We recommend Samsung or SanDisk cards with A2 or A1 rating. Make sure that it is “Sold by Amazon.com” or else it could be a fake card. Samsung has been the most reliable in our experience with over 50 different MicroSD cards models.
We do not recommend any other manufacturer because they have consistently proven themselves to put out unreliable products.
Our images are designed to detect silent MicroSD card corruption and lengthen MicroSD card life.
If you suspect data corruption, run sudo dmesg | grep mmc and look for errors. Feel free to post your output below if you are not sure what counts as an error.
To test read speed, run sudo dd if=$(findmnt -nvo SOURCE /) of=/dev/null bs=1M iflag=direct status=progress. Press Control+C to end. If this drops below 20MB/s, we recommend another card.
To test write speed, run openssl enc -aes-128-ctr -pass pass:"$(dd if=/dev/urandom bs=128 count=1 2>/dev/null | base64)" -nosalt < /dev/zero | dd of=test.file iflag=fullblock oflag=direct bs=1M status=progress. Press Control+C to end. If this drops below 15MB/s, we recommend another card for best experience.
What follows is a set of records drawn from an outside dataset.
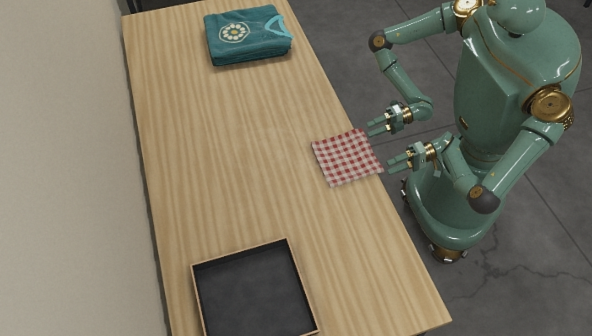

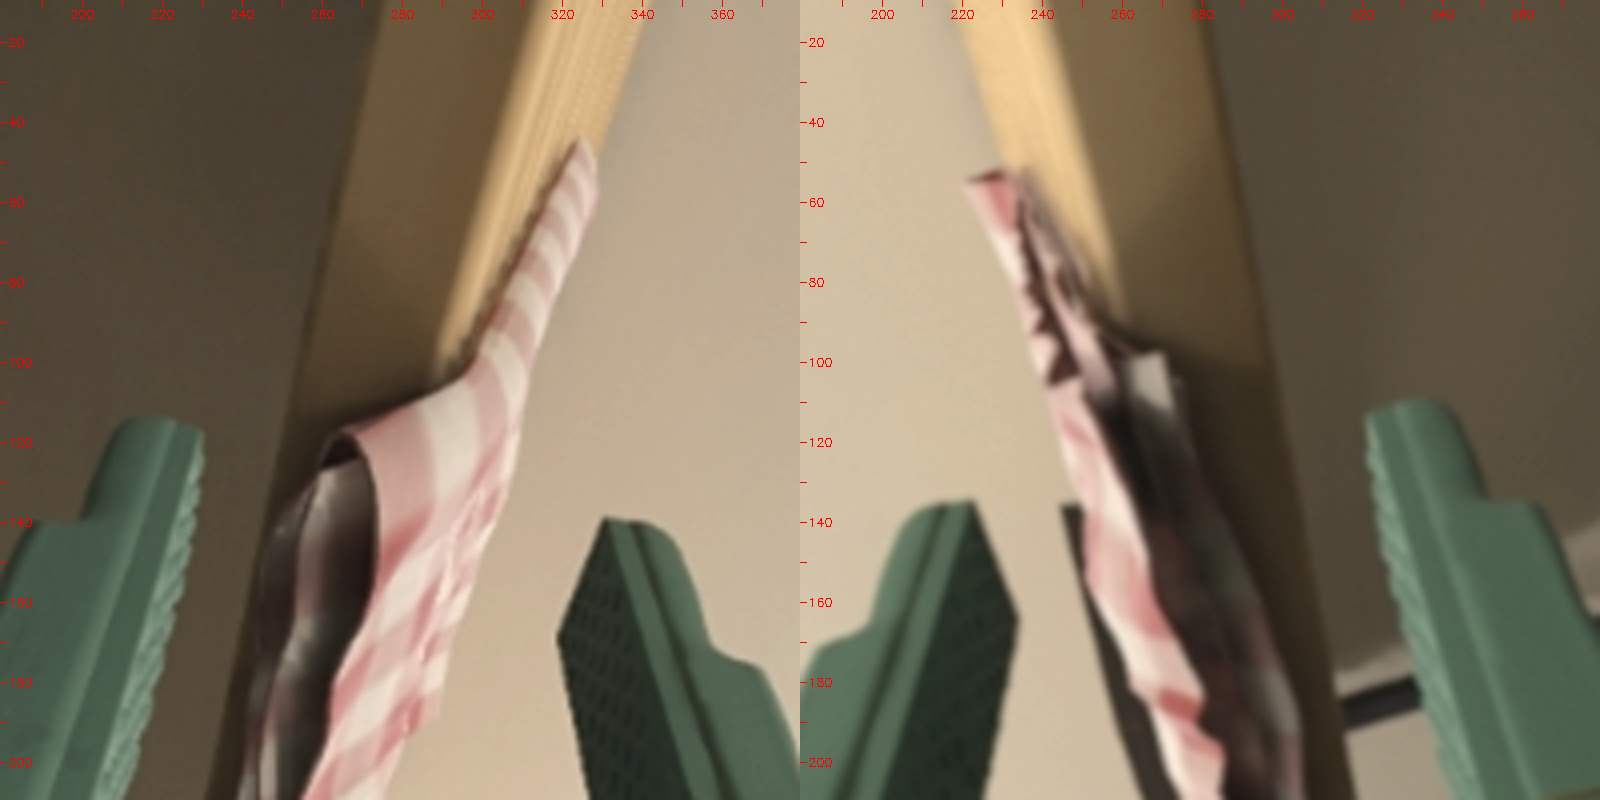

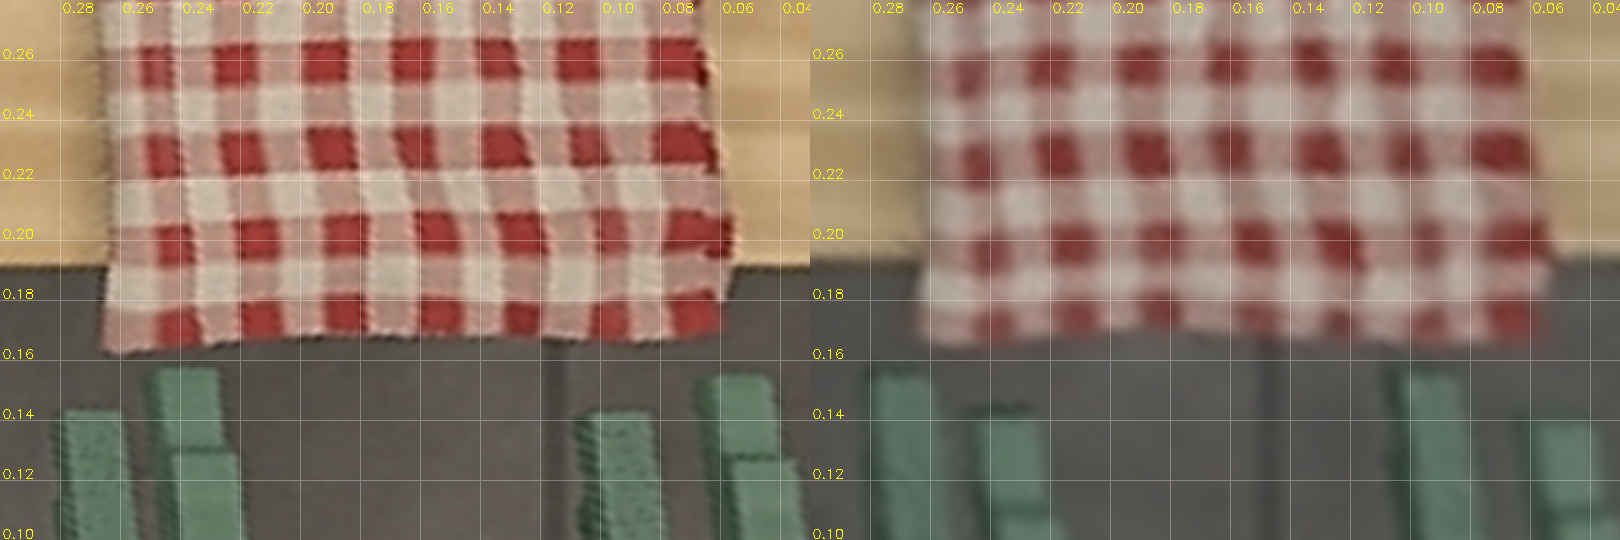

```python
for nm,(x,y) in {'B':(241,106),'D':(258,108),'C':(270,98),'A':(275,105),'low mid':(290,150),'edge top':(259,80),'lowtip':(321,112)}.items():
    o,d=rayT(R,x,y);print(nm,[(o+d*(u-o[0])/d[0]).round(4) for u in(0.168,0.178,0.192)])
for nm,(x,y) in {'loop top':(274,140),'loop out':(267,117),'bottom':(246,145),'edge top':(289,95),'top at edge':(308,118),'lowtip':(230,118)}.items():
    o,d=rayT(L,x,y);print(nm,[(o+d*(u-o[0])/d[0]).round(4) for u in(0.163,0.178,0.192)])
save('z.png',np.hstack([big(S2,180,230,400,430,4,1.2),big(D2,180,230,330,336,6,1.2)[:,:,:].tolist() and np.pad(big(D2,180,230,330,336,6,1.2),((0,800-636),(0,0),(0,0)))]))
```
For unpowered long term archival on the order of a decade, all flash storage devices will lose data. For applications that are expected to run for years, we recommend endurance or even industrial MicroSD cards. These MicroSD card internal controllers will fresh data cells periodically if powered and offer higher reliability.
There’s a power cycle issue due to how the SD card handles VDDIO that we are in the process of fixing. It should be fixed/mitigated in the next firmware release.
Either will work fine. Brand and legitimate supply chain matters more than XC or HC. HC means it’s most likely FAT32 formatted out of the box while XC means it’s EXFAT formatted. Neither matters since you are flashing a new image onto the card to replace the initial data on the MicroSD card.
At the beginning I didn’t consider these recommendations about buying either Samsung or SanDisk cards and I went for other brands such as Adata or Silicon Power. This led to killing the uSD cards I used. I’ve killed at least 1 or 2. IMO, if you are on Alta, a 3.5" HDD will prove more reliable than a uSD. And a SSD with USB 3.0 is far more faster than a typical uSD.